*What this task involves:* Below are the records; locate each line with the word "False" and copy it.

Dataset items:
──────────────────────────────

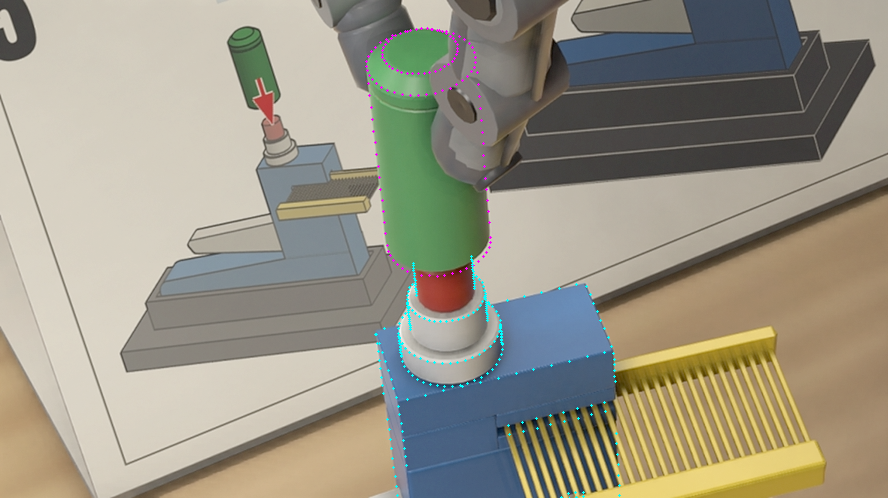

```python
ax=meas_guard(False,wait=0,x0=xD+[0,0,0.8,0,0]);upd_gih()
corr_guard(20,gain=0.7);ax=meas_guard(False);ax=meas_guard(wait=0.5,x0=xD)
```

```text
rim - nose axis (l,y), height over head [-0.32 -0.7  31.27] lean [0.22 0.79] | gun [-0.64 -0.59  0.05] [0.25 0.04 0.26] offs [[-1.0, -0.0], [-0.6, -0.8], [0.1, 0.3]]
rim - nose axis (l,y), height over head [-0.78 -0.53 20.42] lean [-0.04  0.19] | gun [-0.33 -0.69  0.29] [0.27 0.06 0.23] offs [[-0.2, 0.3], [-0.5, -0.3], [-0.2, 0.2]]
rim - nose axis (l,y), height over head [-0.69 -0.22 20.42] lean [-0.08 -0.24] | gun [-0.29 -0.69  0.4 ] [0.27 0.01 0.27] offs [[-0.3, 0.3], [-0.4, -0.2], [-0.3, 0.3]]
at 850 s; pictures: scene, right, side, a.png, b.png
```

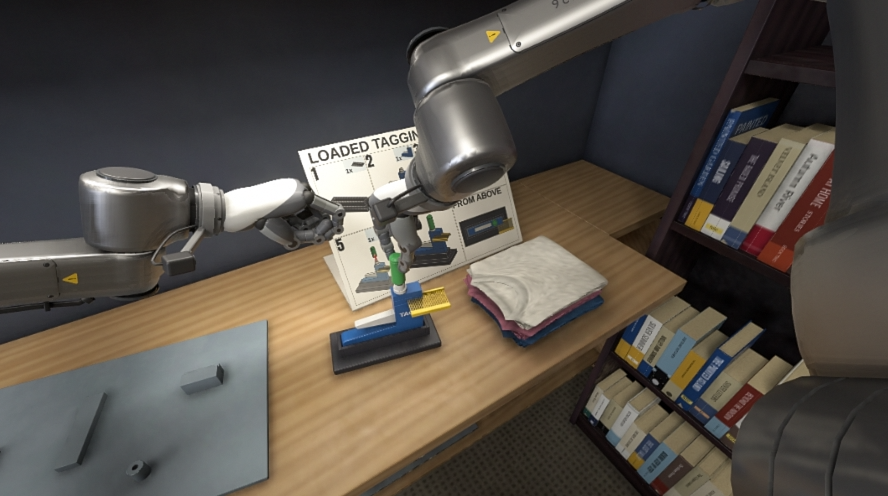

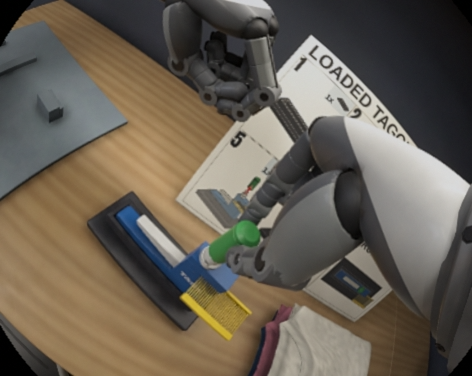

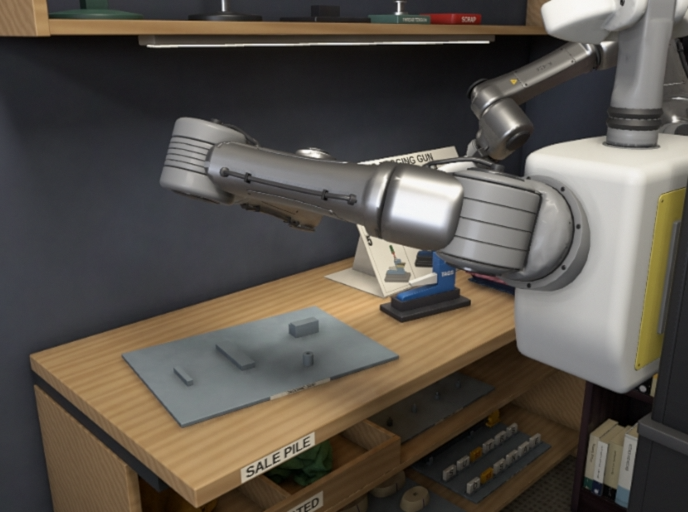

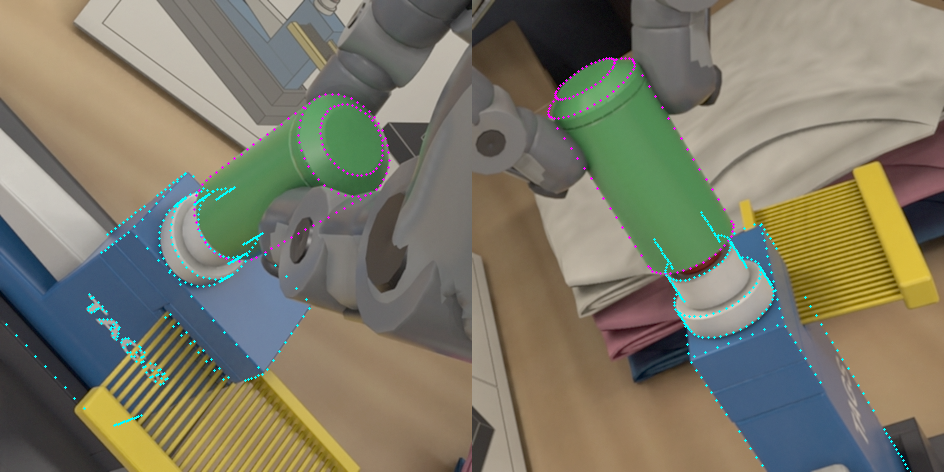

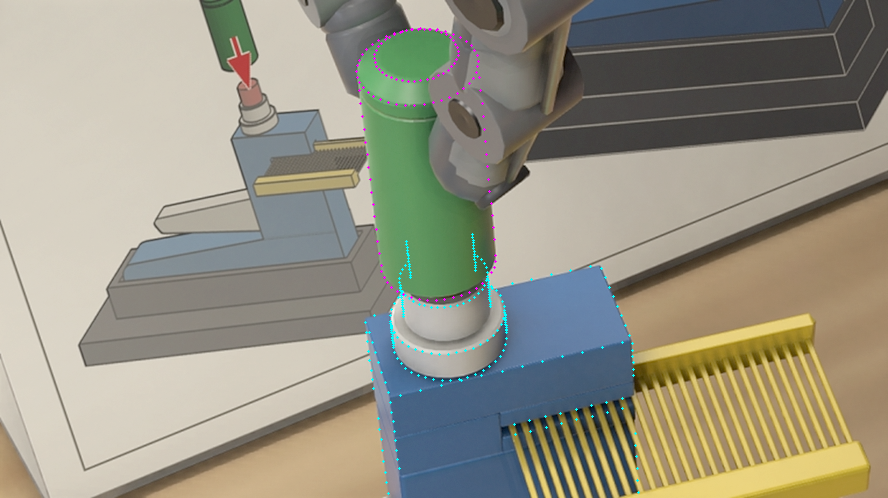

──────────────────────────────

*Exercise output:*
ax=meas_guard(False,wait=0,x0=xD+[0,0,0.8,0,0]);upd_gih()
corr_guard(20,gain=0.7);ax=meas_guard(False);ax=meas_guard(wait=0.5,x0=xD)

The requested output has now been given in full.